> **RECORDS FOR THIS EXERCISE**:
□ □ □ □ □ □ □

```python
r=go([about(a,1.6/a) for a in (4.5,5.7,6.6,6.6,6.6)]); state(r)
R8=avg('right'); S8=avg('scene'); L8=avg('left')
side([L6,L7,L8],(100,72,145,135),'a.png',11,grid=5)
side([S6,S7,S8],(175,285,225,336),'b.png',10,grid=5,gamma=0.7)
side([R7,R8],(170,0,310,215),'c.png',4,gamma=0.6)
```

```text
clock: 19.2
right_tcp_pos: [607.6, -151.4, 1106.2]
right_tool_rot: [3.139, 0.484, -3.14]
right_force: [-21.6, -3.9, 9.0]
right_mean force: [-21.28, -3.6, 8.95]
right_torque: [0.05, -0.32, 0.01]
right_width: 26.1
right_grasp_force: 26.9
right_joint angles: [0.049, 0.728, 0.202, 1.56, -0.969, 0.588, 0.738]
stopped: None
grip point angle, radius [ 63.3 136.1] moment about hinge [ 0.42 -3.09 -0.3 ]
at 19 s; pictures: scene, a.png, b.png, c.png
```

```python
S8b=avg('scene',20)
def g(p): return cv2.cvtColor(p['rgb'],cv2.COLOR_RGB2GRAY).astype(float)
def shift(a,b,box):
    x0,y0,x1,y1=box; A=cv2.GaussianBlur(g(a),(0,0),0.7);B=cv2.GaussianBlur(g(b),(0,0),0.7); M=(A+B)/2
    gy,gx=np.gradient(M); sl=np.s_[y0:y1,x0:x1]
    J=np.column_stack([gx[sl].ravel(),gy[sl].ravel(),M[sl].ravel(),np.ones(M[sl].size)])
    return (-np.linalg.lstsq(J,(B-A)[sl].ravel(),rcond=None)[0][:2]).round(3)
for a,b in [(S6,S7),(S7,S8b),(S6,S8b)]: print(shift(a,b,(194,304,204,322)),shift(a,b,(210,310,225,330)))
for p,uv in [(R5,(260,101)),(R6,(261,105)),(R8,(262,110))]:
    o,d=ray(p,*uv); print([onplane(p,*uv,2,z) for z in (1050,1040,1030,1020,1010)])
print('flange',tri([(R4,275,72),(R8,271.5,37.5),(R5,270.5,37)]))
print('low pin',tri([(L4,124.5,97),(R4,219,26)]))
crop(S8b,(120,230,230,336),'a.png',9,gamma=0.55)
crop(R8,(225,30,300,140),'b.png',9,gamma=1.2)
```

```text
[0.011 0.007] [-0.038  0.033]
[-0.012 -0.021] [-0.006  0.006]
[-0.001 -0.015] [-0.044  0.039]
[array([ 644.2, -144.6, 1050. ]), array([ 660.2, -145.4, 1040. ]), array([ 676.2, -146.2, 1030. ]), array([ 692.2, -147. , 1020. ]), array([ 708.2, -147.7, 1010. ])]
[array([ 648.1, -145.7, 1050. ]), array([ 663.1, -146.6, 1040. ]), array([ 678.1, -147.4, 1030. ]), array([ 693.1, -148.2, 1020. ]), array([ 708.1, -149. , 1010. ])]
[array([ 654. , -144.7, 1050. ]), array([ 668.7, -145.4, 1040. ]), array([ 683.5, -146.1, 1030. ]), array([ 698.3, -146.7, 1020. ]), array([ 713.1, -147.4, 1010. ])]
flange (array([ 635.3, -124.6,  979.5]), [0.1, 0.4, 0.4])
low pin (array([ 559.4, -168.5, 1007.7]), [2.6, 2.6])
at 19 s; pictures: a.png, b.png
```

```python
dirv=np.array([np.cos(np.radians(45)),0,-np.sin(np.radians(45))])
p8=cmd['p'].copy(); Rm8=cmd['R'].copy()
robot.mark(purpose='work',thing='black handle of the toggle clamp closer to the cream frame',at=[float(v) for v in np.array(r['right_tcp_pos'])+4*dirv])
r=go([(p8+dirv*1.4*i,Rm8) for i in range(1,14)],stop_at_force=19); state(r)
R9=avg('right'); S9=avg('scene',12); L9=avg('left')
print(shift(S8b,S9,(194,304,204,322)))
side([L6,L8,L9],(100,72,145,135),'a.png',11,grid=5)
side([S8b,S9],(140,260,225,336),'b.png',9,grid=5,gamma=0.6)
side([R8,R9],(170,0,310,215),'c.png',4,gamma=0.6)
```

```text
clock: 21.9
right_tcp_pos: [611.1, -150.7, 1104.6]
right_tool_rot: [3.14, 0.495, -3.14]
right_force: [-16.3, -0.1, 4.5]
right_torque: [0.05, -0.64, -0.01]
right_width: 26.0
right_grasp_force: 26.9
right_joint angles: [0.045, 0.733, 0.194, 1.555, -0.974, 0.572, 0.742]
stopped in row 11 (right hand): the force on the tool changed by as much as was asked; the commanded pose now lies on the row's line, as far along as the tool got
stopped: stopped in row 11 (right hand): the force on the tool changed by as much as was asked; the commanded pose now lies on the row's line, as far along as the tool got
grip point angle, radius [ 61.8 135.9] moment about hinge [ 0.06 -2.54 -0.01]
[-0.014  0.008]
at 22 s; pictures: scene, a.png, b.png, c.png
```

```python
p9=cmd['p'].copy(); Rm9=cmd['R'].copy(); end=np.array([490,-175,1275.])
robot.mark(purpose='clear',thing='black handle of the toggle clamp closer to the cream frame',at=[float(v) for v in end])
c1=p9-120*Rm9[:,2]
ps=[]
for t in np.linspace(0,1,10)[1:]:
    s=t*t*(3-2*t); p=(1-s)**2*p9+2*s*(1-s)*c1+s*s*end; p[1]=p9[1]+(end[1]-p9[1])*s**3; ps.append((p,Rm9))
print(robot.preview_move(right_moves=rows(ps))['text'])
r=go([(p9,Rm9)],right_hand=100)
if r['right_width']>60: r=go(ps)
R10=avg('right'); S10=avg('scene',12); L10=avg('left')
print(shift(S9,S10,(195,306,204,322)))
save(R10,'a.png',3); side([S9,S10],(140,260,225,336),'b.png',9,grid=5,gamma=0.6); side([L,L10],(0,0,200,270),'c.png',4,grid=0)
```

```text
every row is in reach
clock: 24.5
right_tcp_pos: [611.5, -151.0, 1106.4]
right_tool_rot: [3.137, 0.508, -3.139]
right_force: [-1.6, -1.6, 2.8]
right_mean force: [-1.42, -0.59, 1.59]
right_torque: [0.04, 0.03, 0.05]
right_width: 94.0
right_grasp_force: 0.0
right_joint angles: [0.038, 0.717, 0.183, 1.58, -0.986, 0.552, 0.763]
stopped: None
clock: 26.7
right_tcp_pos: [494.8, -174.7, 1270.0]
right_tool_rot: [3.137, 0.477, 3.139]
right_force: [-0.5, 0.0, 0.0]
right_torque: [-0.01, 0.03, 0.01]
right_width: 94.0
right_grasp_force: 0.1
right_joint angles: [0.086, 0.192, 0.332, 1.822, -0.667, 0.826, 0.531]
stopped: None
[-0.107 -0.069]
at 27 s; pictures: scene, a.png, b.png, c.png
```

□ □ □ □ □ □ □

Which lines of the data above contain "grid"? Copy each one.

side([L6,L7,L8],(100,72,145,135),'a.png',11,grid=5)
side([S6,S7,S8],(175,285,225,336),'b.png',10,grid=5,gamma=0.7)
side([L6,L8,L9],(100,72,145,135),'a.png',11,grid=5)
side([S8b,S9],(140,260,225,336),'b.png',9,grid=5,gamma=0.6)
save(R10,'a.png',3); side([S9,S10],(140,260,225,336),'b.png',9,grid=5,gamma=0.6); side([L,L10],(0,0,200,270),'c.png',4,grid=0)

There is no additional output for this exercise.